Possible application of muscle specific conditional mouse-derived induced pluripotent stem cells for muscle research.

The Cre-driver mouse line, which allows for in vivo regulation of target gene(s) in specific cells, is an indispensable tool for recent muscle research. In this study, I aimed to explore new applications of muscle specific Cre-driver mouse line in muscle research. For this purpose, I generated an iPS cells from a myofiber specific conditional mouse with tamoxifen inducible GFP expression, and then I checked whether homologous recombination was induced in the iPS-derived myogenic cells by tamoxifen administration. Fibroblasts were isolated from the tails of Myf6 CE/wt::CAG-EGFP mice, which expressed GFP specifically in Myf6 lineages by tamoxifen injection, and then iPS cells was generated by transfection with a vector based on sendai-virus and containing OSKM genes. Muscle specific conditional mouse-derived iPS cells (mCM-iPSCs) were successfully differentiated to myogenic cells, such as Pax7+ muscle progenitors, MyoD+ myoblasts, and MHC+ myotubes, under myogenic differentiation conditions. Using this model, I examined whether homologous recombination was induced in mCM-iPSC-derived myotubes by 4-hydroxytamoxifen (4OH-TAM) administration. As a result, multinucleated myotubes showed GFP expression, while no GFP signals were detected in both Pax7+ muscle progenitor and non-myogenic cells. These results indicated that homologous recombination could be induced in mCM-iPSC-derived myotubes by tamoxifen administration, and that this system operated normally even in reprogrammed cells. Also, I evidenced that GFP reporter was expressed in myoblasts in addition to multinucleated myotubes when tamoxifen-pulse was applied at an early phase of myogenesis. Taken together, Myf6 CE/wt::CAG-EGFP mouse-derived iPS cells reproduced at least in part Myf6 expression during mouse myogenesis. This study demonstrated a novel application of muscle specific conditional mouse in addition to in vivo application, and mCM-iPSCs could also be used in in vitro investigations with muscle specific conditional knock-out mouse.

Introduction

Today, a number of different conditional mouse lines, which allows for in vivo regulation of expression of target gene(s) in specific cells, have been generated worldwide, and these mouse lines have been indispensable tools for recent research, including muscle-related research [1]. In these mouse lines, the Cre/loxP system was used to control target gene(s) with temporal and tissue/cell specific recombination. For example, in muscle research, paired box protein 7-CreER (Pax7CreER) mouse lines, which induce tamoxifen-mediated recombination, enable to trace lineages and/or to knock-out specific genes of muscle stem cells in postnatal muscles [[2], [3], [4]]. Also, muscle fiber specific conditional mouse lines, such as muscle creatine kinase-Cre (MCKCre), and myosin light chain 1-Cre (Myl1Cre) mice have provided important information in development, growth, and atrophy of muscle [5,6]. However, the use of conditional mice has drawbacks, such as costs, breeding space, and animal welfare, in addition to its applicability in research.

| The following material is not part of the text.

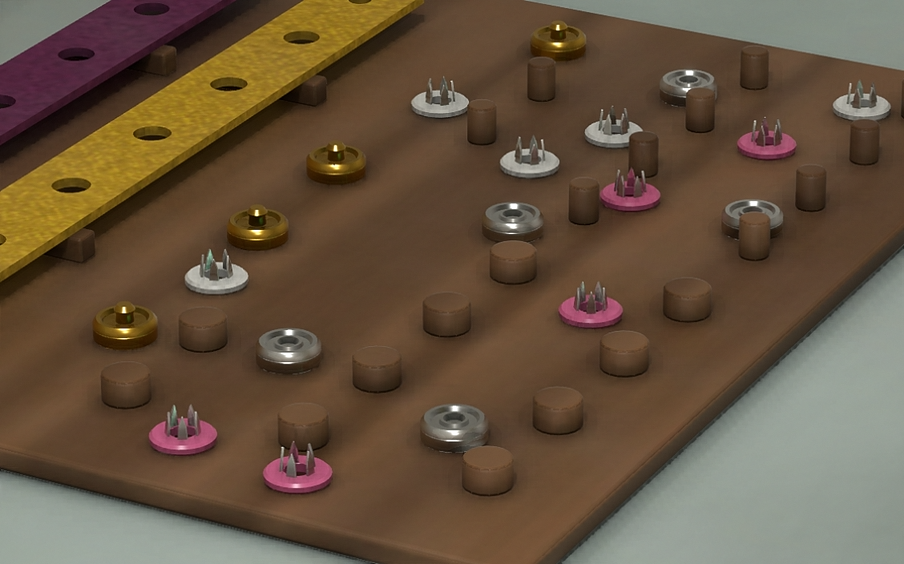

Induced pluripotent stem (iPS) cells, which were established initially in 2006 from mouse, and in 2007 from human, in theory could give rise to any type of cells except for extraembryonic tissues, such as trophoblasts [[7], [8], [9]]. Importantly, iPS cells are generated from somatic cells but not from embryos, indicating that iPS cells have much lower ethic hurdle than embryonic stem (ES) cells. As is the case with other types of cells, myogenic cells can be generated from both mouse and human iPS cells, although differentiation protocols for human iPS cells are more established than those for murine iPS cells [[10], [11], [12]]. Additionally, several types of muscle diseases have been modeled by iPS cell technology [13,14], suggesting that genetic mutations or modifications are transferred from patients with muscle diseases to iPS-derived myogenic cells.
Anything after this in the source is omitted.